Jakarta (ANTARA News) - Setiap industri atau pelaku usaha pariwisata dinilai harus memiliki kebijakan perlindungan anak guna mencegah terjadinya eksploitasi seksual anak di destinasi wisata.

"Agar setiap industri pariwisata punya kebijakan perlindungan anak di usaha atau destinasi pariwisata, sehingga anak-anak aman," kata Koordinator Ecpat (`Ending the Sexual Exploitation of Children`) Indonesia Ahmad Sofian di Jakarta, Kamis.

Sofian menilai kebijakan perlindungan anak bisa diterapkan menjadi salah satu persyaratan bagi setiap pelaku usaha wisata di destinasi wisata.

"Misalnya di tempat usaha wisata ada rambu-rambu, training stafnya, rekrutmen pegawai ada persyaratan, ada larangan-larangan dan apabila ada kejadian ke mana harus melapor," kata dia.

Menurut penelitian LSM yang bergerak di bidang penghapusan eksploitasi untuk anak tersebut tempat-tempat wisata sangat rawan terjadi eksploitasi seksual terhadap anak.

Penelitian Ecpat di 10 kabupaten destinasi wisata Indonesia menunjukkan empat di antaranya sangat rawan terhadap eksploitasi seksual anak.

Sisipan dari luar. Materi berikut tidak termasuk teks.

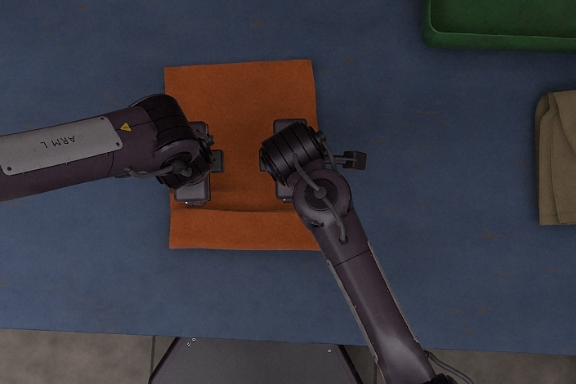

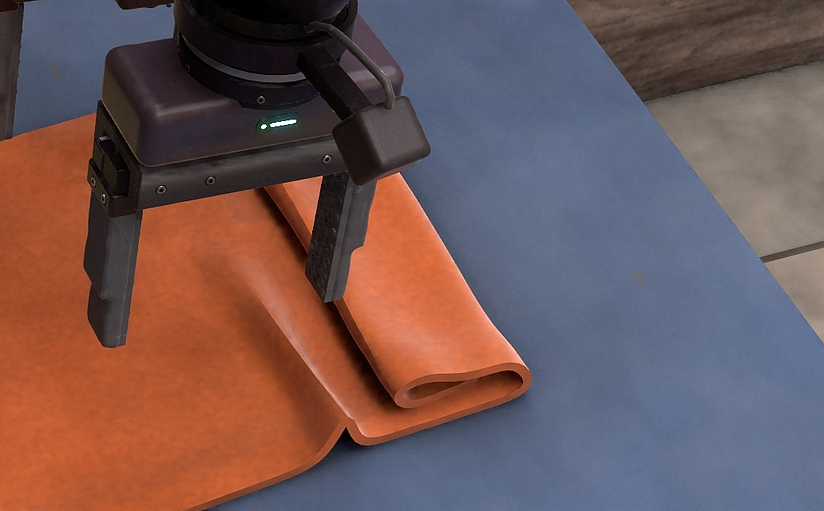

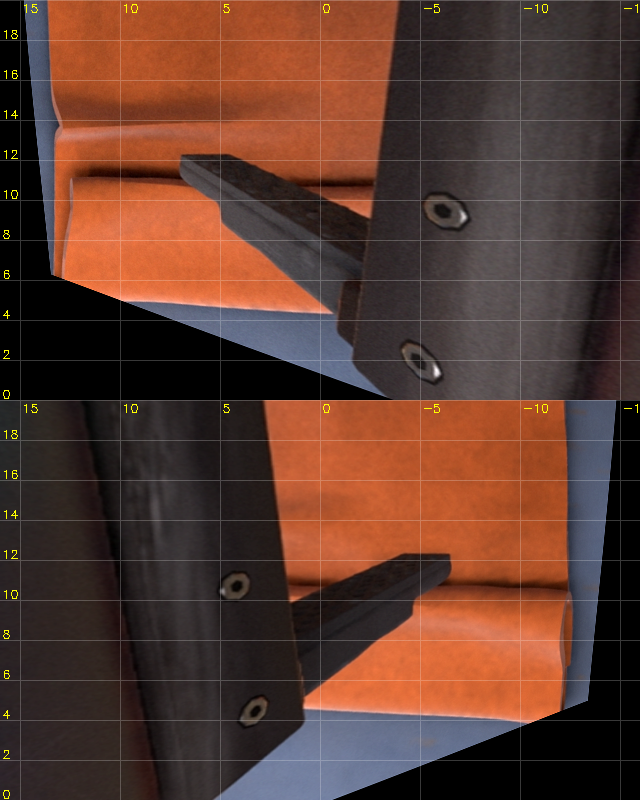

Sofian melaporkan temuan di lingkungan tempat-tempat wisata mengetahui dan membiarkan terjadinya eksploitasi seksual anak.

Catatan Ecpat menunjukkan tren kasus eksploitasi seksual komersial anak di destinasi pariwisata di wilayah urban dan kota besar terjadi kegiatan prostitusi yang berpusat di pusat hiburan malam.

Sementara di destinasi wisata di daerah-daerah kasus eksploitasi seksual anak bermula dari pemandu wisata, terapis spa, hingga pendamping lagu.

Asisten Deputi Tata Kelola Destinasi Pariwisata Kementerian Pariwisata Oneng Setya Harini mengatakan setiap pelaku usaha diwajibkan memiliki Tanda Daftar Usaha Pariwisata (TDUP) yang mensyaratkan sejumlah ketentuan.

"Di situ selalu mencantumkan tentang kode etik pariwisata, termasuk tidak boleh ada narkoba, tidak ada eksploitasi anak, bebas dari penularan HIV-Aids. Kalau salah satu itu ada, berati tidak bisa dapat TDUP," kata Oneng.